VectorLLM: Human-like Extraction of Structured Building Contours vis Multimodal LLMs
作者: Tao Zhang, Shiqing Wei, Shihao Chen, Wenling Yu, Muying Luo, Shunping Ji
分类: cs.CV
发布日期: 2025-07-07
💡 一句话要点
提出VectorLLM以解决建筑轮廓提取问题
🎯 匹配领域: 支柱九:具身大模型 (Embodied Foundation Models)
关键词: 建筑轮廓提取 多模态大型语言模型 遥感影像 逐点回归 城市规划 数据集 零-shot学习
📋 核心要点
- 现有建筑轮廓提取方法依赖复杂的多阶段流程,导致可扩展性差和实际应用受限。
- VectorLLM通过逐点回归建筑轮廓,模拟人类标注过程,采用多模态大型语言模型架构。
- 在WHU、WHU-Mix和CrowdAI数据集上,VectorLLM分别提升了5.6 AP、7.1 AP和13.6 AP,显示出强大的零-shot性能。
📝 摘要(中文)
自动从遥感影像中提取建筑轮廓对于城市规划、人口估算和灾害评估至关重要。
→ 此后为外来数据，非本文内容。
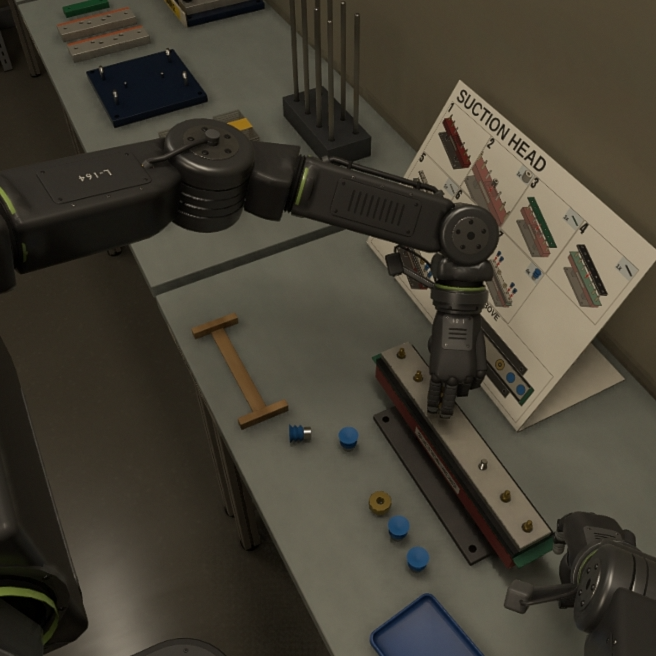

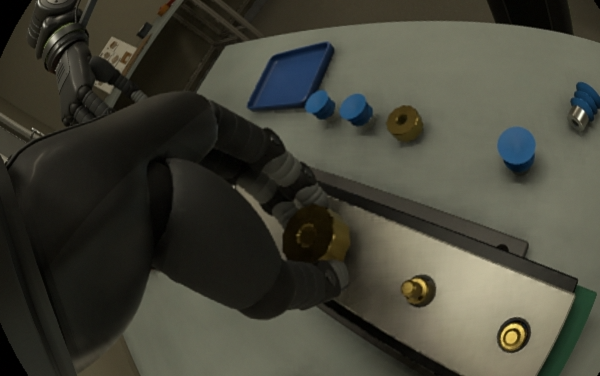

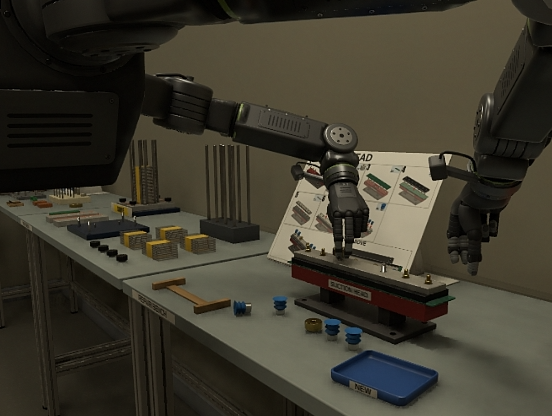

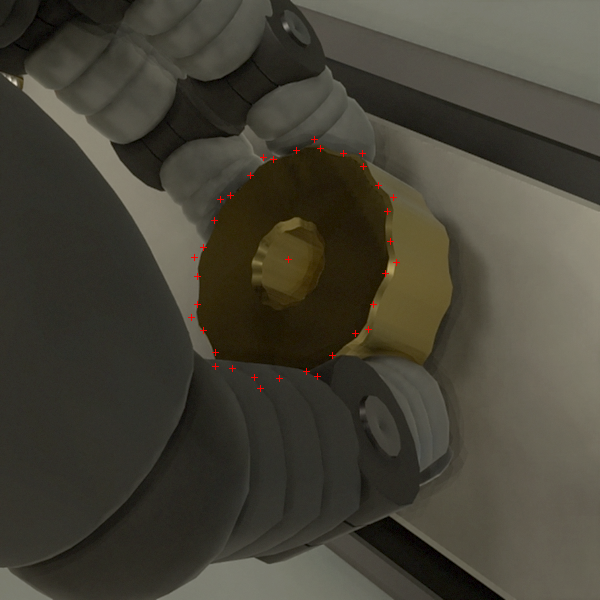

现有方法依赖复杂的多阶段流程,限制了其可扩展性和实际应用。本文提出了VectorLLM,这是首个针对建筑轮廓提取的多模态大型语言模型。与现有方法不同,VectorLLM通过逐点回归建筑轮廓,模拟人类标注者的标注过程。通过对WHU、WHU-Mix和CrowdAI数据集的全面训练策略探索,VectorLLM在三个数据集上显著超越了之前的最先进方法,分别提升了5.6 AP、7.1 AP和13.6 AP。该模型在未见物体上的零-shot性能也表现出色,显示了其在多样化遥感物体轮廓提取任务中的潜力。
🔬 方法详解
问题定义:本文旨在解决从遥感影像中自动提取建筑轮廓的问题。现有方法通常依赖复杂的多阶段流程,包括像素分割、矢量化和多边形精细化,这限制了其在实际应用中的可扩展性和效率。
核心思路:VectorLLM的核心思路是通过逐点回归的方式直接提取建筑轮廓,模仿人类标注者的标注过程。这种方法不仅提高了提取的准确性,还简化了整个流程。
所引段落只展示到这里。